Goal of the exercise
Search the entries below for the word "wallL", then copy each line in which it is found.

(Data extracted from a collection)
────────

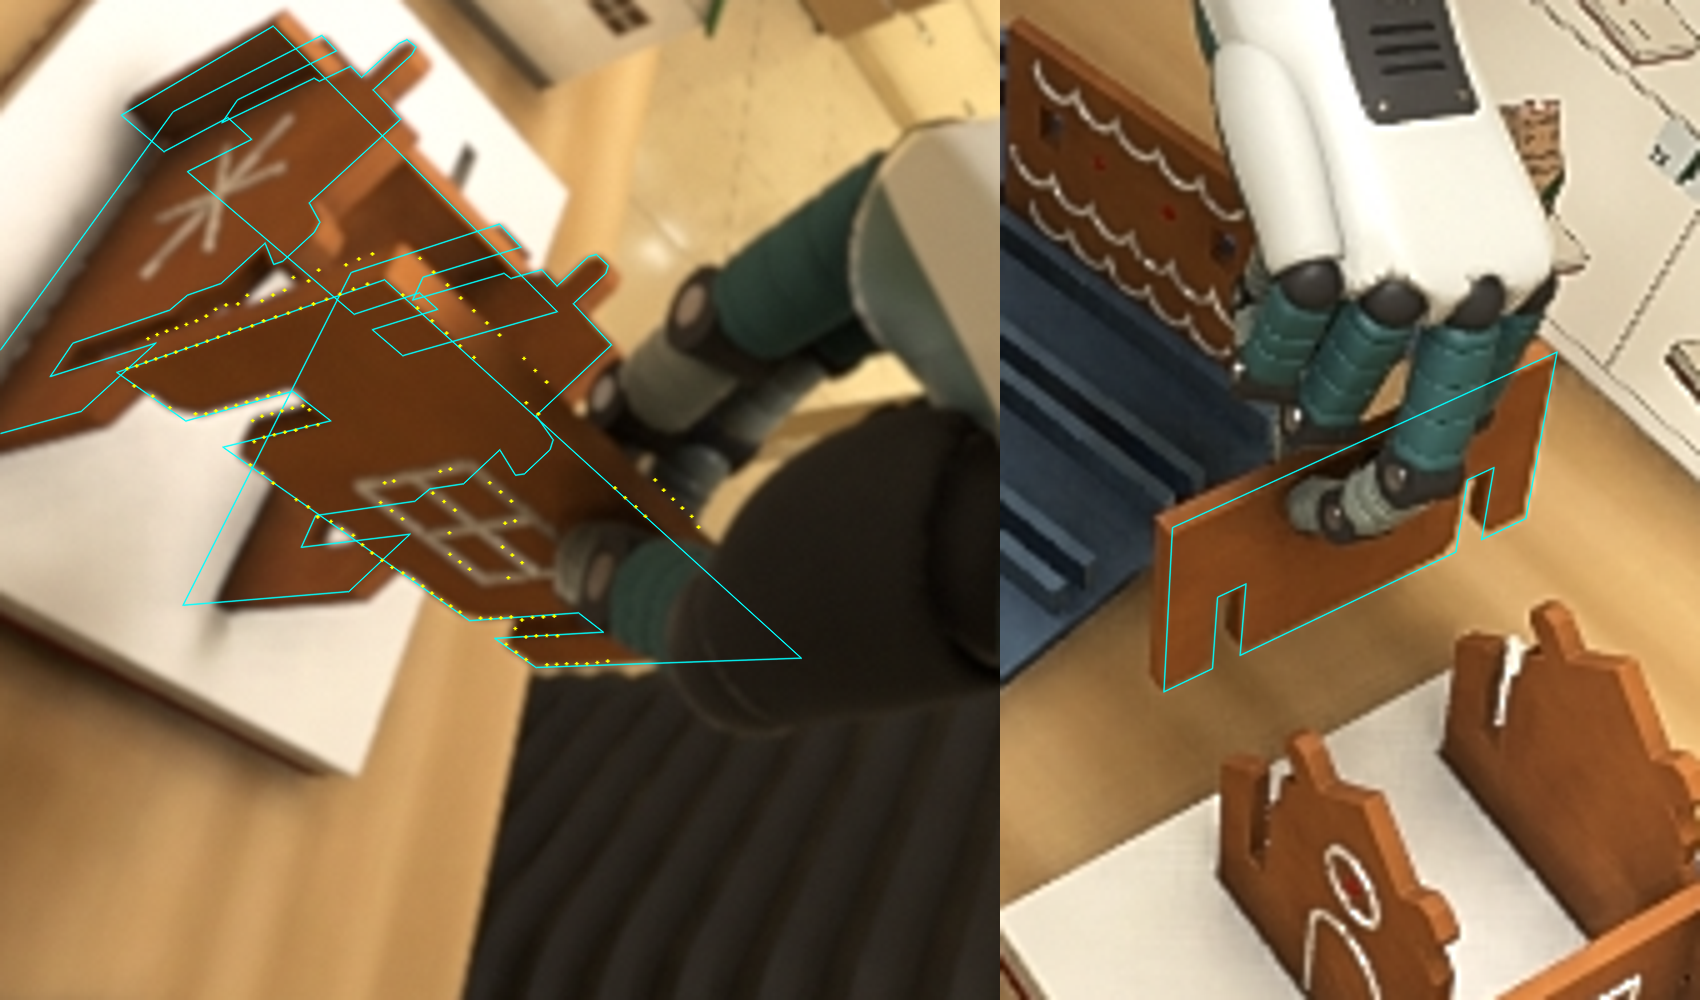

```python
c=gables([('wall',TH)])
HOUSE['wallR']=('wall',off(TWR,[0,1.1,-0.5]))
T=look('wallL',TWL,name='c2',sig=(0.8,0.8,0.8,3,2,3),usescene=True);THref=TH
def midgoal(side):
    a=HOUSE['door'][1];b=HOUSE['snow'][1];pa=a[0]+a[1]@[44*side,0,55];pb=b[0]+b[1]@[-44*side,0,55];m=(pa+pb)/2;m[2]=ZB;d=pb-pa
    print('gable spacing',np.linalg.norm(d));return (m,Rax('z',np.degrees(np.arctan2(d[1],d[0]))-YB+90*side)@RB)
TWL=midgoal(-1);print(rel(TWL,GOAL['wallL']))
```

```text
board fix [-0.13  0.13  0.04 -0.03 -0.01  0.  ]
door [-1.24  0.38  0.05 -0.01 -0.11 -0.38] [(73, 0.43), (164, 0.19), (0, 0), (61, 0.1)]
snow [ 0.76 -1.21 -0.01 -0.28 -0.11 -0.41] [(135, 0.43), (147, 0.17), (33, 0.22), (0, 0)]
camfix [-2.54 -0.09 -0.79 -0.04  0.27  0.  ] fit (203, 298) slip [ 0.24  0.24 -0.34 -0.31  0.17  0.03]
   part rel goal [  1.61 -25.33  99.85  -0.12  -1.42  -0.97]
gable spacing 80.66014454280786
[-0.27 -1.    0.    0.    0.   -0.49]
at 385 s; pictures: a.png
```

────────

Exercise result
T=look('wallL',TWL,name='c2',sig=(0.8,0.8,0.8,3,2,3),usescene=True);THref=TH
TWL=midgoal(-1);print(rel(TWL,GOAL['wallL']))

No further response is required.